Structure of extensions arising in Lie approximation of connected groups

Question

My imperfect understanding is that, by the work of various authors (Gleason, Yamabe, Montgomery, Zippin ...), the following result is known:

Let $G$ be a connected, locally compact, Hausdorff group, and let $U$ be an open neighbourhood of the identity in $G$. Then $G$ has a compact normal subgroup K satisfying $K\subseteq U$, such that the quotient $L=G/K$ is a (connected) Lie group.

I'm aware this isn't the sharpest version, which relates to what I am about to ask.

Suppose we are given a compact group $K$ and a connected Lie group $L$. Has there been any work to investigate what possible extensions $K\to G \to L$ can arise, with $G$ connected and all homomorphisms being continuous with closed range?
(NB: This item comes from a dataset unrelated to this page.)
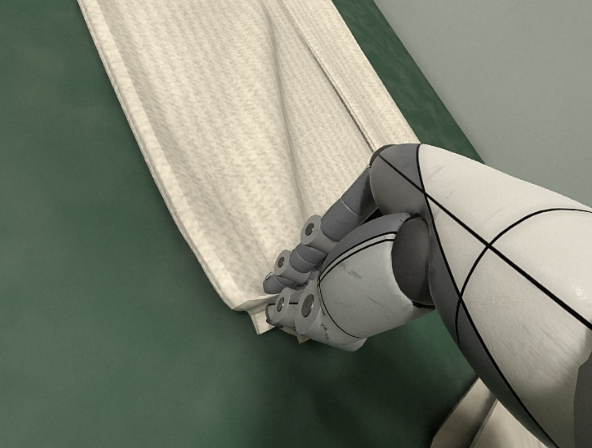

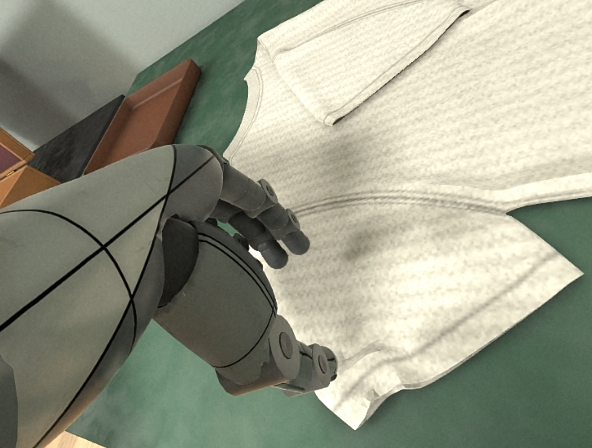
What if we require $K$ to be "small" in $G$ in the sense of the Lie approximation theorem above?

I'd be happy with suggestions of places to look in the literature.

A related question, which might have an easy answer (I am not very experienced in the structure theory of locally compact groups):

What is a good example to have in mind, of a connected l.c.h. group $G$ that does not admit any semidirect product decomposition $G\cong K \rtimes L$ where $K$ is compact and $L$ is Lie?

Answer 1

For $G$ a topological group denote $G^\circ$ its unit component.

Say that a topological group $K$ is compact-semisimple if it is compact, connected and has a dense commutator subgroup. It actually follows that $K$ is a perfect group (abstractly), and that $K$ is quotient of a (possibly infinite) product of simple compact Lie groups by a central subgroup. Moreover, for every compact connected group $K$, the commutator subgroup $[K,K]$ is closed and compact-semisimple, and moreover $K=[K,K]Z(K)$, $Z(K)$ being its center. In addition, if $K$ is compact-semisimple, then $\mathrm{Aut}(K)^\circ$ consists of inner automorphisms.

Lemma: let $K$ be a compact group with $K^\circ$ abelian. Then $\mathrm{Aut}(K)$ is totally disconnected. (The topology being the compact-open, hence, in the compact case, the topology of uniform convergence.)

Proof: if $K$ is profinite this is clear. If $K$ is abelian, then its Pontryagin dual being discrete, this is clear again. Hence, in general, $\mathrm{Aut}(K)^\circ$ acts trivially on both $K^\circ$ and $K/K^\circ$, hence each $\beta\in\mathrm{Aut}(K)^\circ$ acts as $g\mapsto gu_\beta(g)$, with $u_\beta$ some homomorphism $K\to K^\circ$ trivial on $K^\circ$; $\beta\mapsto u_\beta$ is continuous. If $L$ is the Hausdorff abelianization of $K/K^\circ$, then $\mathrm{Hom}(K/K^\circ,K^\circ)=\mathrm{Hom}(L,K^\circ)$. Again by Pontryagin duality, $\mathrm{Hom}(L,K^\circ)$ is totally disconnected. Hence by connectedness $\beta\mapsto u_\beta$ is the constant $0$. So $\mathrm{Aut}(K)^\circ=\{\mathrm{id}\}$. $\Box$

For $G$ connected locally compact group, let $W$ be a compact normal subgroup (there's a maximal one). Write $S_W=S_W(G)=[W^\circ,W^\circ]$, and let $H_W$ be its centralizer, and $W'=W\cap H_W$. Hence we can apply the lemma to $W/S_W$, and thus by connectedness of $G$, we deduce that $W/S_W$ is central in $G$. Since $S_{W'}(H)=1$), we have $W'=W\cap H_W$ central in $H_W$.

Also, since $S_W$ is compact-semisimple, by connectedness of $G$, the conjugation action is by inner automorphisms, which implies that $G=S_WH_W$. The intersection $S_WH_W$ is a central profinite subgroup of $G$.

Hence a recipe to produce all connected locally compact groups is: consider a compact-semisimple group (as above, produced as a product modulo some central subgroup), consider a connected locally compact group that is central-by-Lie, and mod out by a diagonal central profinite subgroup intersecting trivially each of the two direct factors.

Essentially, this reduces everything to an understanding of central extensions by compact kernels.